In choosing the album's songs, "we didn't want to focus just on Latin America," Moreno says. "We could use songs from the US as well. I look at it as one continent, the Americas. It was important for me to bring those two together—and it was also important, because of these difficult political times we are going through, to speak about immigration."

Moreno and Parks first performed together a decade ago at Largo in Los Angeles. Afterward, as Moreno recalls, "We had a really long conversation about how much we love this music and how amazing it would be to collaborate together." They then began sending music back and forth via email. "He'd send me songs from Latin America that even I hadn't heard, introducing me to a lot of music that I should have known. The next thing you know, we had ten songs."
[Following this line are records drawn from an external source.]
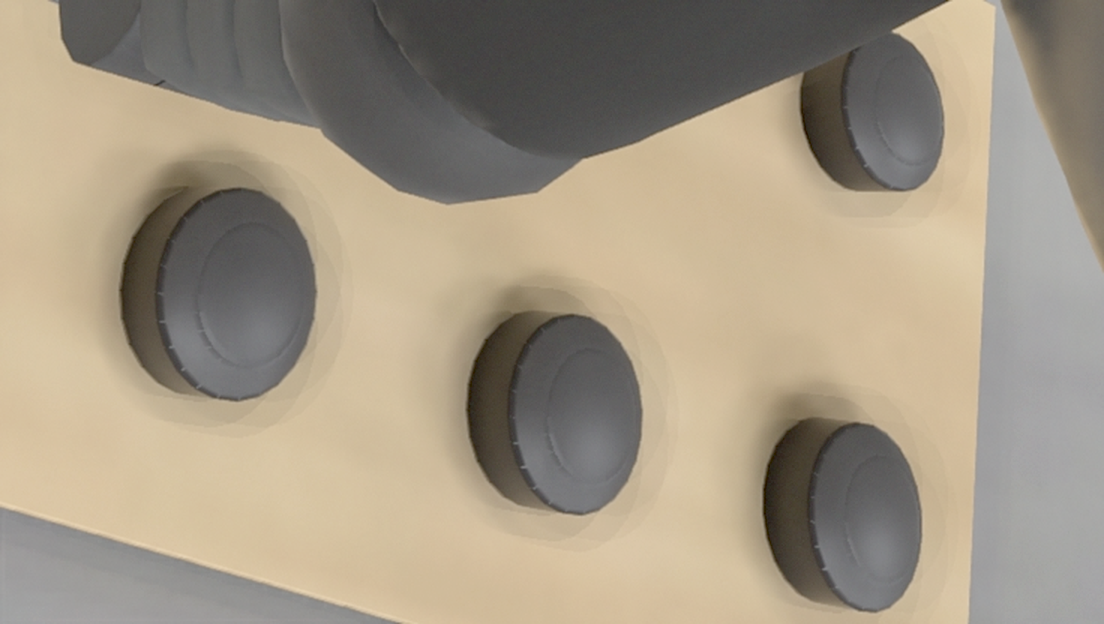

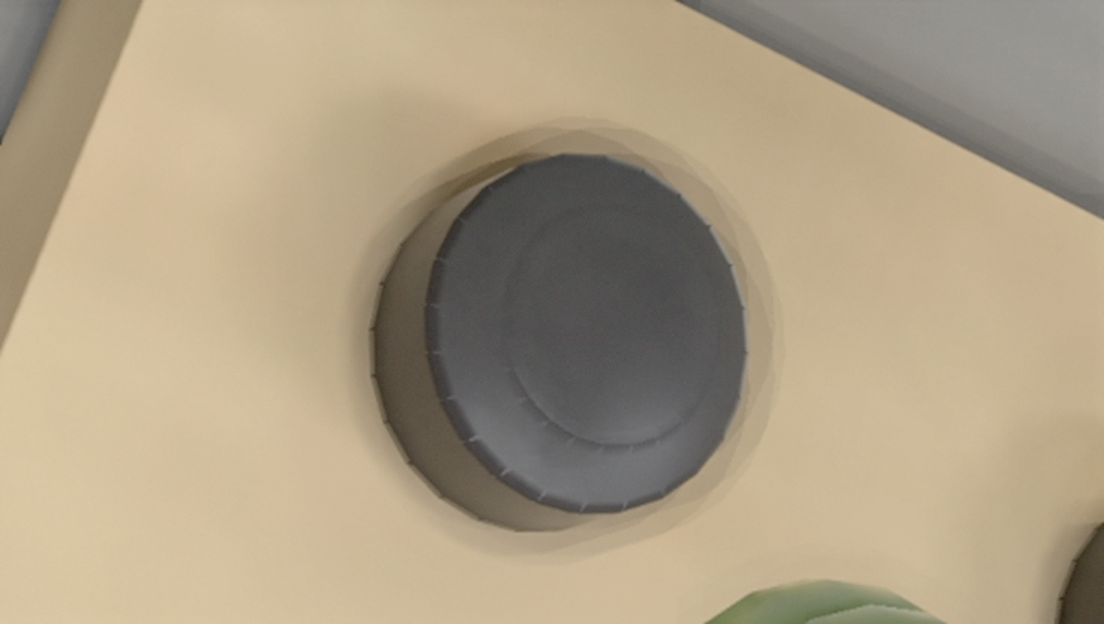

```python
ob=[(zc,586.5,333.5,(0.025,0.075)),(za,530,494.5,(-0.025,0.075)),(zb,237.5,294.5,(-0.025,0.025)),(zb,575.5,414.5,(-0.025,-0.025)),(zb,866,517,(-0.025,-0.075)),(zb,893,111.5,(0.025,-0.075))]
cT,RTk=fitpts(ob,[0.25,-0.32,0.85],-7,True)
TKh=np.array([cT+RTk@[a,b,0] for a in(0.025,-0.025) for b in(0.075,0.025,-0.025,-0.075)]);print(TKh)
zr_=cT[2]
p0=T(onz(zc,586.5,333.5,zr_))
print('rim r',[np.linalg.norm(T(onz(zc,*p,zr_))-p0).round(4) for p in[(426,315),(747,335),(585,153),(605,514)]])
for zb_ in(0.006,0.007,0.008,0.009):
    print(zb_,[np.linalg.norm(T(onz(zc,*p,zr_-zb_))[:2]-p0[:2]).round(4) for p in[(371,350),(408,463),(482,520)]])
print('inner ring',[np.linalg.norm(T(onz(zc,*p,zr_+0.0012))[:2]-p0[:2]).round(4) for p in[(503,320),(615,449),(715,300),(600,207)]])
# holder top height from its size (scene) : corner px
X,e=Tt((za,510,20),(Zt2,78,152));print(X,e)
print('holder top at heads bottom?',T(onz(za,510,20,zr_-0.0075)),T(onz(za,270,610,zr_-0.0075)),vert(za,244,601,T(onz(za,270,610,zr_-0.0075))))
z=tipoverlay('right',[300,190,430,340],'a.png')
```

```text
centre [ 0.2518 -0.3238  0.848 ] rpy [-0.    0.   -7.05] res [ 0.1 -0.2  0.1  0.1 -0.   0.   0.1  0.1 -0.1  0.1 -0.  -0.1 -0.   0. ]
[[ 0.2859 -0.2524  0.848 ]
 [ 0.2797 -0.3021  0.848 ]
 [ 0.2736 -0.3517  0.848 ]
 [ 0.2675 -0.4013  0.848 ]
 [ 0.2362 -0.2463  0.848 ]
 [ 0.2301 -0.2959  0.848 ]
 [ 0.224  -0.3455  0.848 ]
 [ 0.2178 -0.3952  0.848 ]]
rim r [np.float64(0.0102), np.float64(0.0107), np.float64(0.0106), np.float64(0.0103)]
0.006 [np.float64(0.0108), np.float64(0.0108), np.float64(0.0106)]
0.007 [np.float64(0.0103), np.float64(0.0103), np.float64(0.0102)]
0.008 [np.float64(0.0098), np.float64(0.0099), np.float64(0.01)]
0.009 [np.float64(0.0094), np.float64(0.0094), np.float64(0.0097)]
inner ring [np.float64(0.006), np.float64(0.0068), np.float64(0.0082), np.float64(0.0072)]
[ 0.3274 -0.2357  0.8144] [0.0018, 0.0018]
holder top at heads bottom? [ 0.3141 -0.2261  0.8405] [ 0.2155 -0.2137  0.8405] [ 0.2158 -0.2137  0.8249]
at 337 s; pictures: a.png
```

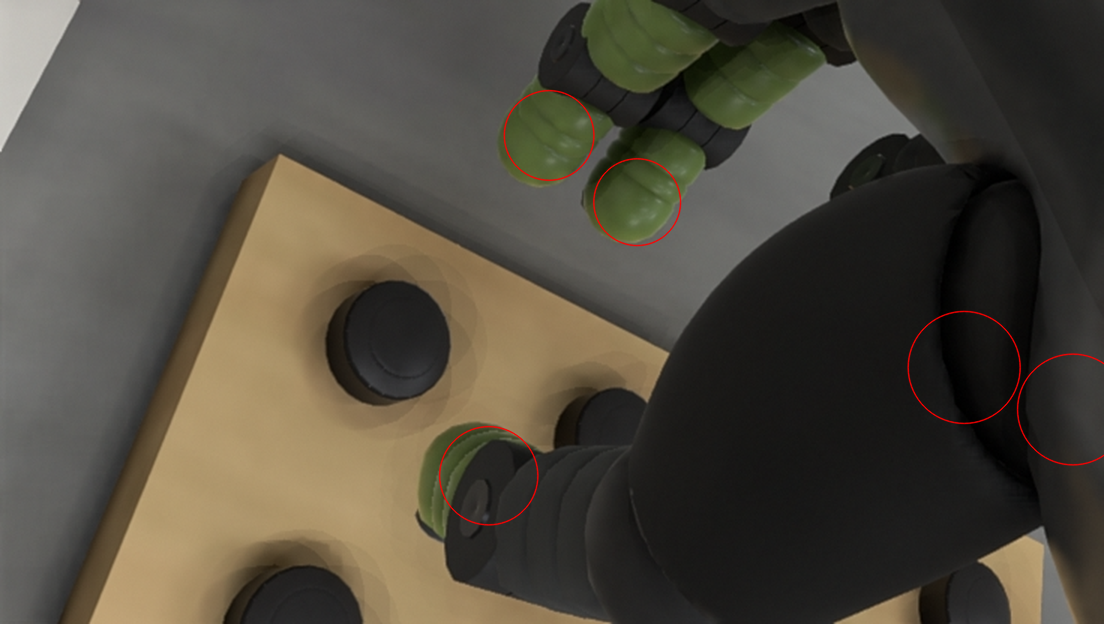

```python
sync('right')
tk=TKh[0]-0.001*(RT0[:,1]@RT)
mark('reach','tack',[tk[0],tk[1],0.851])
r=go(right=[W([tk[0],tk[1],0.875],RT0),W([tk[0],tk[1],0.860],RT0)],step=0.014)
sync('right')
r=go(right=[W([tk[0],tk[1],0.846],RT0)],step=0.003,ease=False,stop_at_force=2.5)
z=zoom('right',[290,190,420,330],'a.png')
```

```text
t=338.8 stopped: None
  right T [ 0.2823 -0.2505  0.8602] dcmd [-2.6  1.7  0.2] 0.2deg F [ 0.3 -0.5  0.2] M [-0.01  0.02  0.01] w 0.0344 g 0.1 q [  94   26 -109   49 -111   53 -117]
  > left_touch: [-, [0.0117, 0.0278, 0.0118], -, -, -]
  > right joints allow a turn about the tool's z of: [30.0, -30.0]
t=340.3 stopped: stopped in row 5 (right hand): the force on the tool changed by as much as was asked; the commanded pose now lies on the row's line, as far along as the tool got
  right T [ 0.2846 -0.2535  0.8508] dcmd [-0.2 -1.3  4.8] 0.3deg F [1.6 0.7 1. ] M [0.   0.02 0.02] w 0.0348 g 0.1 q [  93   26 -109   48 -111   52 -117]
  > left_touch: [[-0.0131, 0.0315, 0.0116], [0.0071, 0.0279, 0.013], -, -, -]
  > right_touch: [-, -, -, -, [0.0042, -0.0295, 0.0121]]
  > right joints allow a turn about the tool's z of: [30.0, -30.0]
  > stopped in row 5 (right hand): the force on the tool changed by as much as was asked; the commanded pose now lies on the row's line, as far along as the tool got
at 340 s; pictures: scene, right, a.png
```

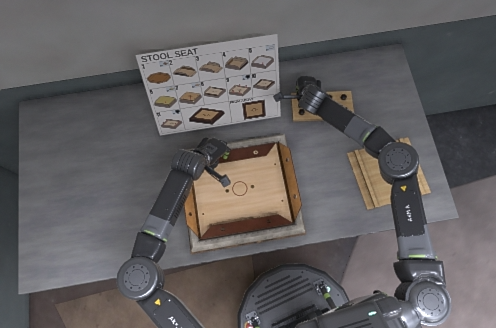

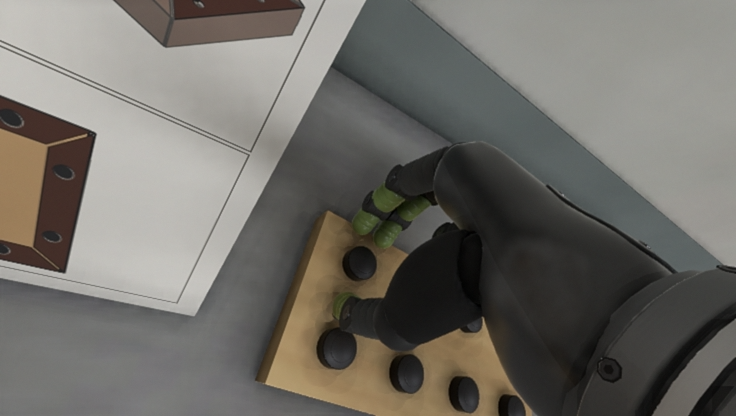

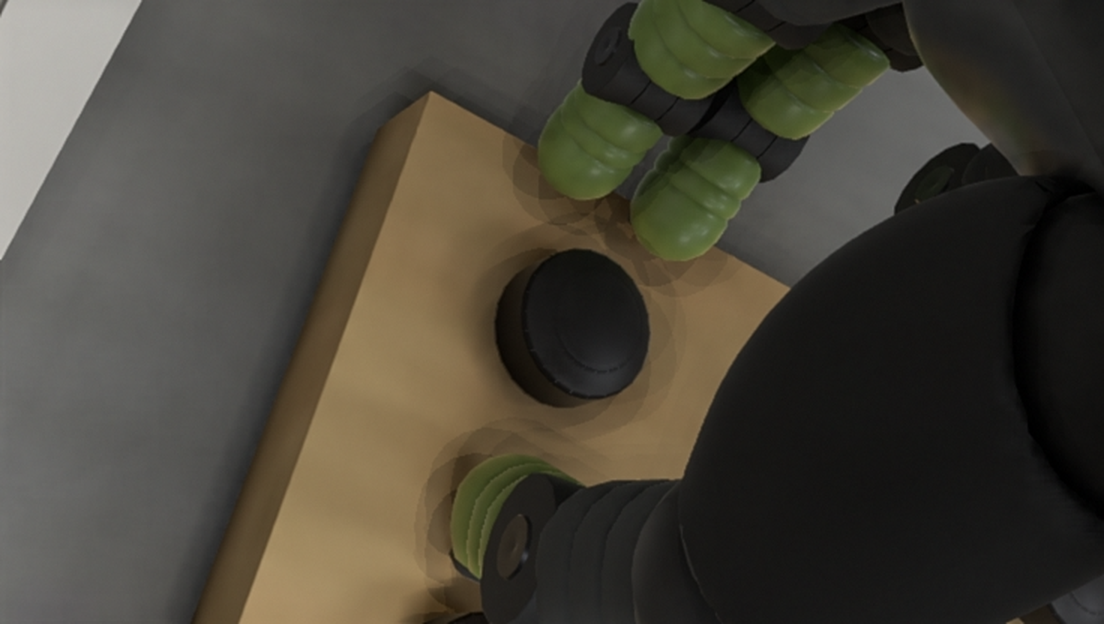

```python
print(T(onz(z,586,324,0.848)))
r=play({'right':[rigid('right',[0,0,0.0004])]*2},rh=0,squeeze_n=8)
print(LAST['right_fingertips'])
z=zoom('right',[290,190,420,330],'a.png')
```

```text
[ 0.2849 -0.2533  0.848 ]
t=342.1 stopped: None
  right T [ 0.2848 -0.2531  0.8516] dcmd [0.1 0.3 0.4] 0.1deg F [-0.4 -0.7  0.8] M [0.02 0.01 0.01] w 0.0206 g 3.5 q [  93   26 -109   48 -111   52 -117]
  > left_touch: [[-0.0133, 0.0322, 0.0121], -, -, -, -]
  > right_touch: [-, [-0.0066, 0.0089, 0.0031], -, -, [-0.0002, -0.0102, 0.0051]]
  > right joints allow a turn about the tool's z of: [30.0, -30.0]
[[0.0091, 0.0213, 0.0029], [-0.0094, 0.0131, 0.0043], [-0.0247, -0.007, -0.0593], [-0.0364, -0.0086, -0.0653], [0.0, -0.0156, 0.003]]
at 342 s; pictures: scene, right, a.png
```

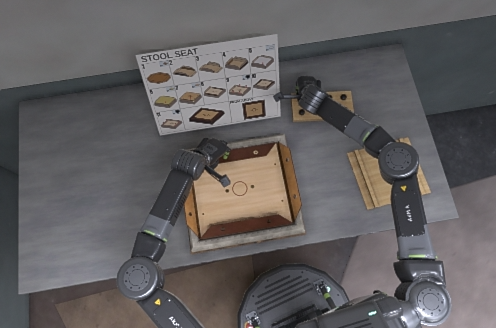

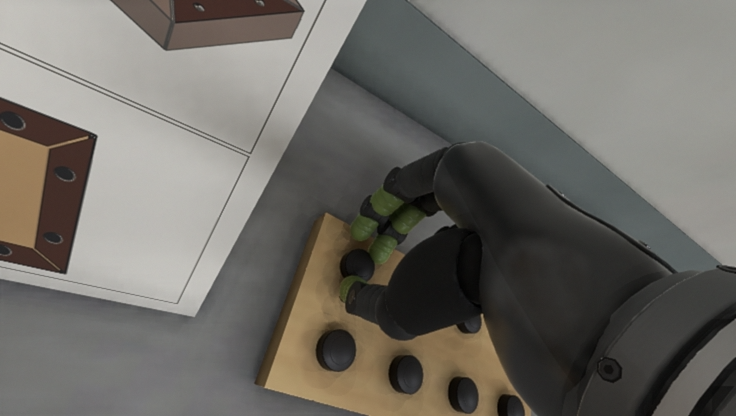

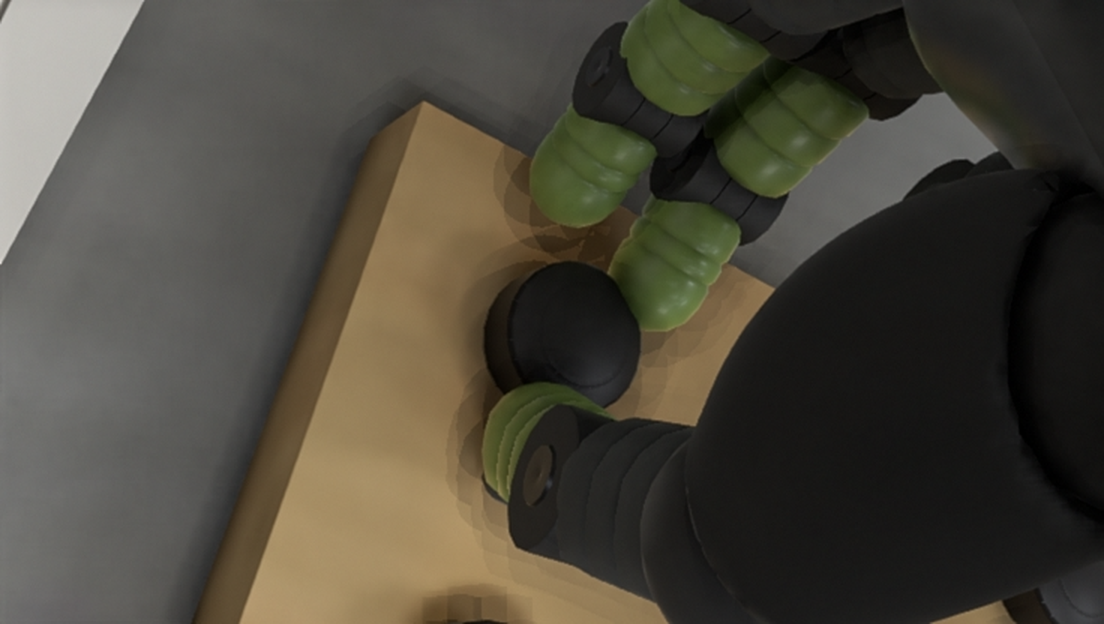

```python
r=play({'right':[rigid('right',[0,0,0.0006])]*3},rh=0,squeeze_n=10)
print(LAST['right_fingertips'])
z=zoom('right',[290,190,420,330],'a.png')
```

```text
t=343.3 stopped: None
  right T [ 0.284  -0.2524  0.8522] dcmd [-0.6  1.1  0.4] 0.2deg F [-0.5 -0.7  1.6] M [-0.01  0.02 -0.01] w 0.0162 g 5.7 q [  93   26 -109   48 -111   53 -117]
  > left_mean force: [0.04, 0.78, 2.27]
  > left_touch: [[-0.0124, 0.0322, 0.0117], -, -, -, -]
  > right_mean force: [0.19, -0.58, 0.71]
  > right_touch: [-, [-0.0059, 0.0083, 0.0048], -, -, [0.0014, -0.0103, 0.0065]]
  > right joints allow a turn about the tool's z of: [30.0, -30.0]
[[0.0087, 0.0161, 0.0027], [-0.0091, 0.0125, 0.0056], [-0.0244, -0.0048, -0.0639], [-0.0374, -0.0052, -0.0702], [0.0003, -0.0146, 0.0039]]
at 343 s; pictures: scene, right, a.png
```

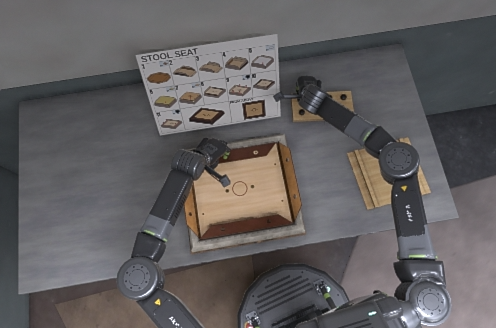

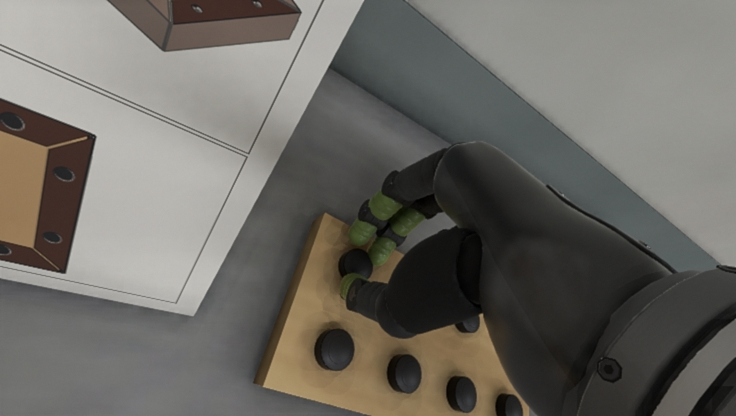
When Parks was invited to present a concert at the Roskilde Festival on July 4, 2010, he asked to have an orchestra, and Moreno, join him. "I decided to do all songs that were Pan American. I wanted to present the world before the era of 'The Ugly American,'" he said. When they got back together recently to record this music, Parks brought in Cooder, guitarist Grant Geissman, percussionist Jim Keltner, and Browne; assembled string and wind sections; and also brought in the marimba player Matt Cook. 

Gaby Moreno is a Guatemalan native who made Los Angeles her home almost two decades ago. She has established herself as a singer-songwriter with a repertoire incorporating blues, jazz, folk, and soul, performed in Spanish and English. She is a frequent guest on Chris Thile's Live from Here public radio show. Moreno was awarded a Best New Artist Latin Grammy in 2013 and garnered a nomination for Best Latin Pop Album at the 2017 Grammys for Illusion. She also is the co-composer of the theme for Parks and Recreation. 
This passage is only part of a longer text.